Ethylene production with engineered Synechocystis sp PCC 6803 strains

Vinod Puthan Veetil  1   2 S Andreas Angermayr  1   3 Klaas J Hellingwerf  4
Affiliations

Ethylene production with engineered Synechocystis sp PCC 6803 strains

Vinod Puthan Veetil et al. Microb Cell Fact. .

Abstract

Background: Metabolic engineering and synthetic biology of cyanobacteria offer a promising sustainable alternative approach for fossil-based ethylene production, by using sunlight via oxygenic photosynthesis, to convert carbon dioxide directly into ethylene. Towards this, both well-studied cyanobacteria, i.e., Synechocystis sp PCC 6803 and Synechococcus elongatus PCC 7942, have been engineered to produce ethylene by introducing the ethylene-forming enzyme (Efe) from Pseudomonas syringae pv. phaseolicola PK2 (the Kudzu strain), which catalyzes the conversion of the ubiquitous tricarboxylic acid cycle intermediate 2-oxoglutarate into ethylene.

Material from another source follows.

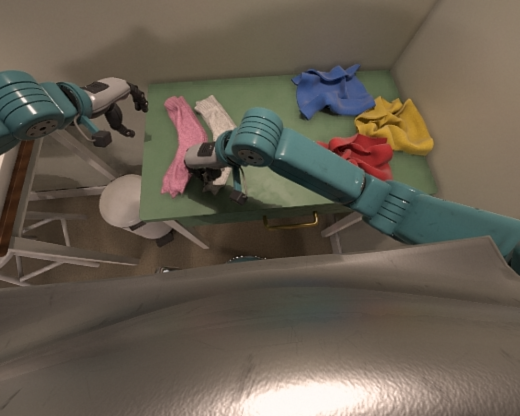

Results: This study focuses on Synechocystis sp PCC 6803 and shows stable ethylene production through the integration of a codon-optimized version of the efe gene under control of the Ptrc promoter and the core Shine-Dalgarno sequence (5'-AGGAGG-3') as the ribosome-binding site (RBS), at the slr0168 neutral site. We have increased ethylene production twofold by RBS screening and further investigated improving ethylene production from a single gene copy of efe, using multiple tandem promoters and by putting our best construct on an RSF1010-based broad-host-self-replicating plasmid, which has a higher copy number than the genome. Moreover, to raise the intracellular amounts of the key Efe substrate, 2-oxoglutarate, from which ethylene is formed, we constructed a glycogen-synthesis knockout mutant (ΔglgC) and introduced the ethylene biosynthetic pathway in it. Under nitrogen limiting conditions, the glycogen knockout strain has increased intracellular 2-oxoglutarate levels; however, surprisingly, ethylene production was lower in this strain than in the wild-type background.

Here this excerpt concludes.